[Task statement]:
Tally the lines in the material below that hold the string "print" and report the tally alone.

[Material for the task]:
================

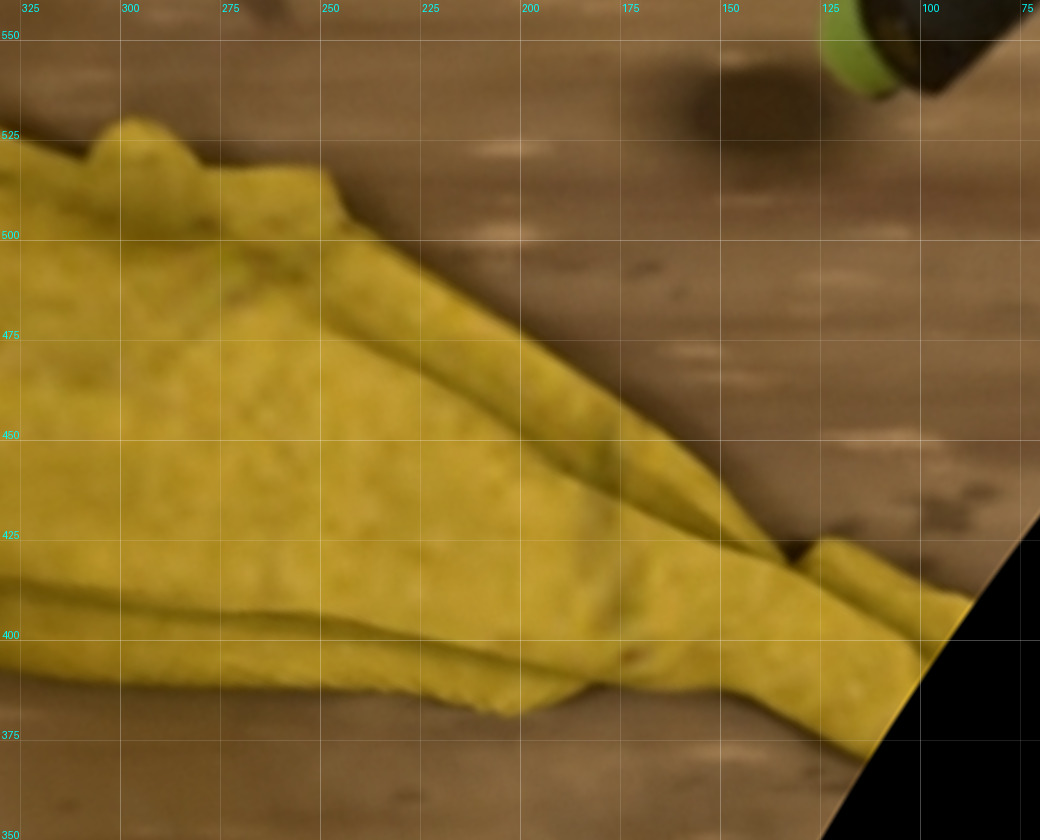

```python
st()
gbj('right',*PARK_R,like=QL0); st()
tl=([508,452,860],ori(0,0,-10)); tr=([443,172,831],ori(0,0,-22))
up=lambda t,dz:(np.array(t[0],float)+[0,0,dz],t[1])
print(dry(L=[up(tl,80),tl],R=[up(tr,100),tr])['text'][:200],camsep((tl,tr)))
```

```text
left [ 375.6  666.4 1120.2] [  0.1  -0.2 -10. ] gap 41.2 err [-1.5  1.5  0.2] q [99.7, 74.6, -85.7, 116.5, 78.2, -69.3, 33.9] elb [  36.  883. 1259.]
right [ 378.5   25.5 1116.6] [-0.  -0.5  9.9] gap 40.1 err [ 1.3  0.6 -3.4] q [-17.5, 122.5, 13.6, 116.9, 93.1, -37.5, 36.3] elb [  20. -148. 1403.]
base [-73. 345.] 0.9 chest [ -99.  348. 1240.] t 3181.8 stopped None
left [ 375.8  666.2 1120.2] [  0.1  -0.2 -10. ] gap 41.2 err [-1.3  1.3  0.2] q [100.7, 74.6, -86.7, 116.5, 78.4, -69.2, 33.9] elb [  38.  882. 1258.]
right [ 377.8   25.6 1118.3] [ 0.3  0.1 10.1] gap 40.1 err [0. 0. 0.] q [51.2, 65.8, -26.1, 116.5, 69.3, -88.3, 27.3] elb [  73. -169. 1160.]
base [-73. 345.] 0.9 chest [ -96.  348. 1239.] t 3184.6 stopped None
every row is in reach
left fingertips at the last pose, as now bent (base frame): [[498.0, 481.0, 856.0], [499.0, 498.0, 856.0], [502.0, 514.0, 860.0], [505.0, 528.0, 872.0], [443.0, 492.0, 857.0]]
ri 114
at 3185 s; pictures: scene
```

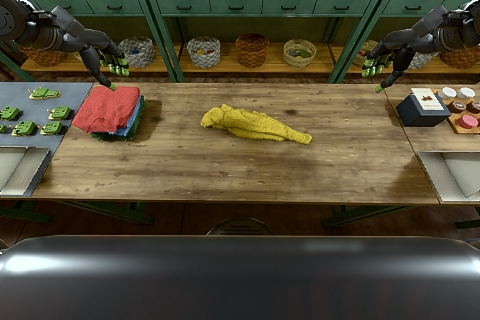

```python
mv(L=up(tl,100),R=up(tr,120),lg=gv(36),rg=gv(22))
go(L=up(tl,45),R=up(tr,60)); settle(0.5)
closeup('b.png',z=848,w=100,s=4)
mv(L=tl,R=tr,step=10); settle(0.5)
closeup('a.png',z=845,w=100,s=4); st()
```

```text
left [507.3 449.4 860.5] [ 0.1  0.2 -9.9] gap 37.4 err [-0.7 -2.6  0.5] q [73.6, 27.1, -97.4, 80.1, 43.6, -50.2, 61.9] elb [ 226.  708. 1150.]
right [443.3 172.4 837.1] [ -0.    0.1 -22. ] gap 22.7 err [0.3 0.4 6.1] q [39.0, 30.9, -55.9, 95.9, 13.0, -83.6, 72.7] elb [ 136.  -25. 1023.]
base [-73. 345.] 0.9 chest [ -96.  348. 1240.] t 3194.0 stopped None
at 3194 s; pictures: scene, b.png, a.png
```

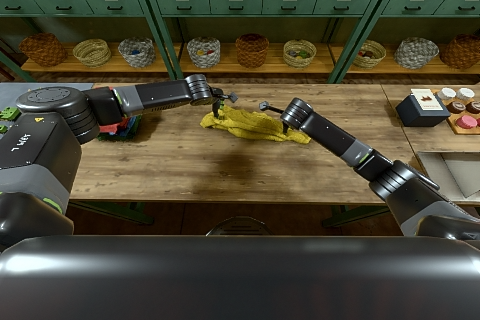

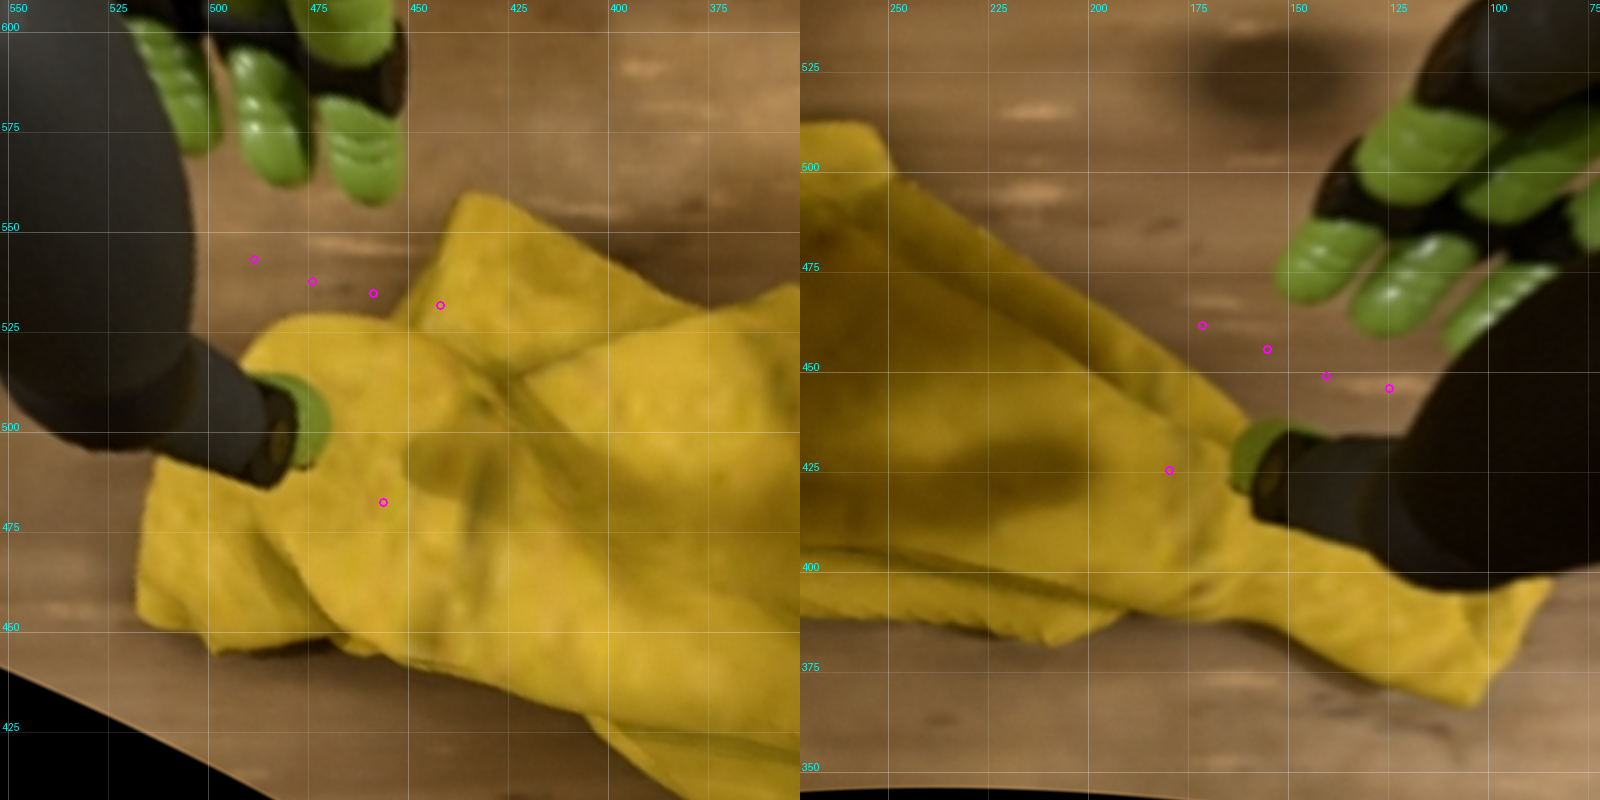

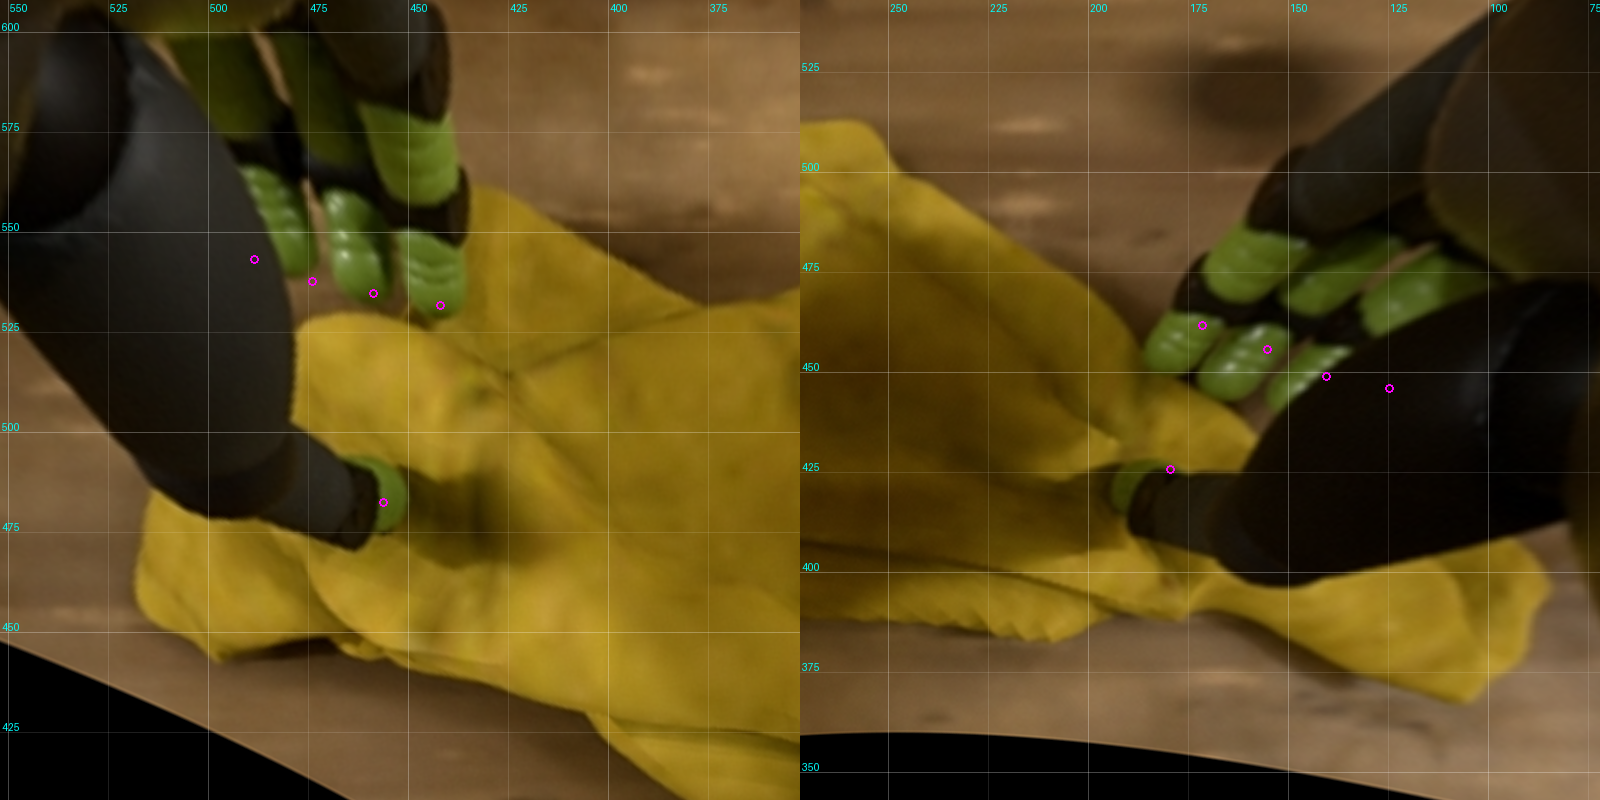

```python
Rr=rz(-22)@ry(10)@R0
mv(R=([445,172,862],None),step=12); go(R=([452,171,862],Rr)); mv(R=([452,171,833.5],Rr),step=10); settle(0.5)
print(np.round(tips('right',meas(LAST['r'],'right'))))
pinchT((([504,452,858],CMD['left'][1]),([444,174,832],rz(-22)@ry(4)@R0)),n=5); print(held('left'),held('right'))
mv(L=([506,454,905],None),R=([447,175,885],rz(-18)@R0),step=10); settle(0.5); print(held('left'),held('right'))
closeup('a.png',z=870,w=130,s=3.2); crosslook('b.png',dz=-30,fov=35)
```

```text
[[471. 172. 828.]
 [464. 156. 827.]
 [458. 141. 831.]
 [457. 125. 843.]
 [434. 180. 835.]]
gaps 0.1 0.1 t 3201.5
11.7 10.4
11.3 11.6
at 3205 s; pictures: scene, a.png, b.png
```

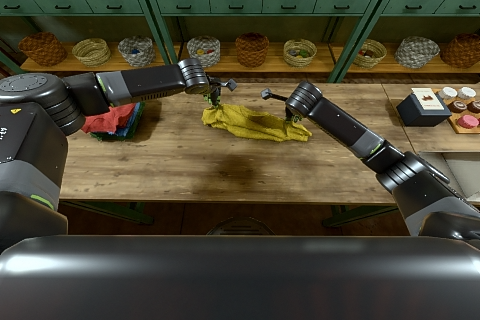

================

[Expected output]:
4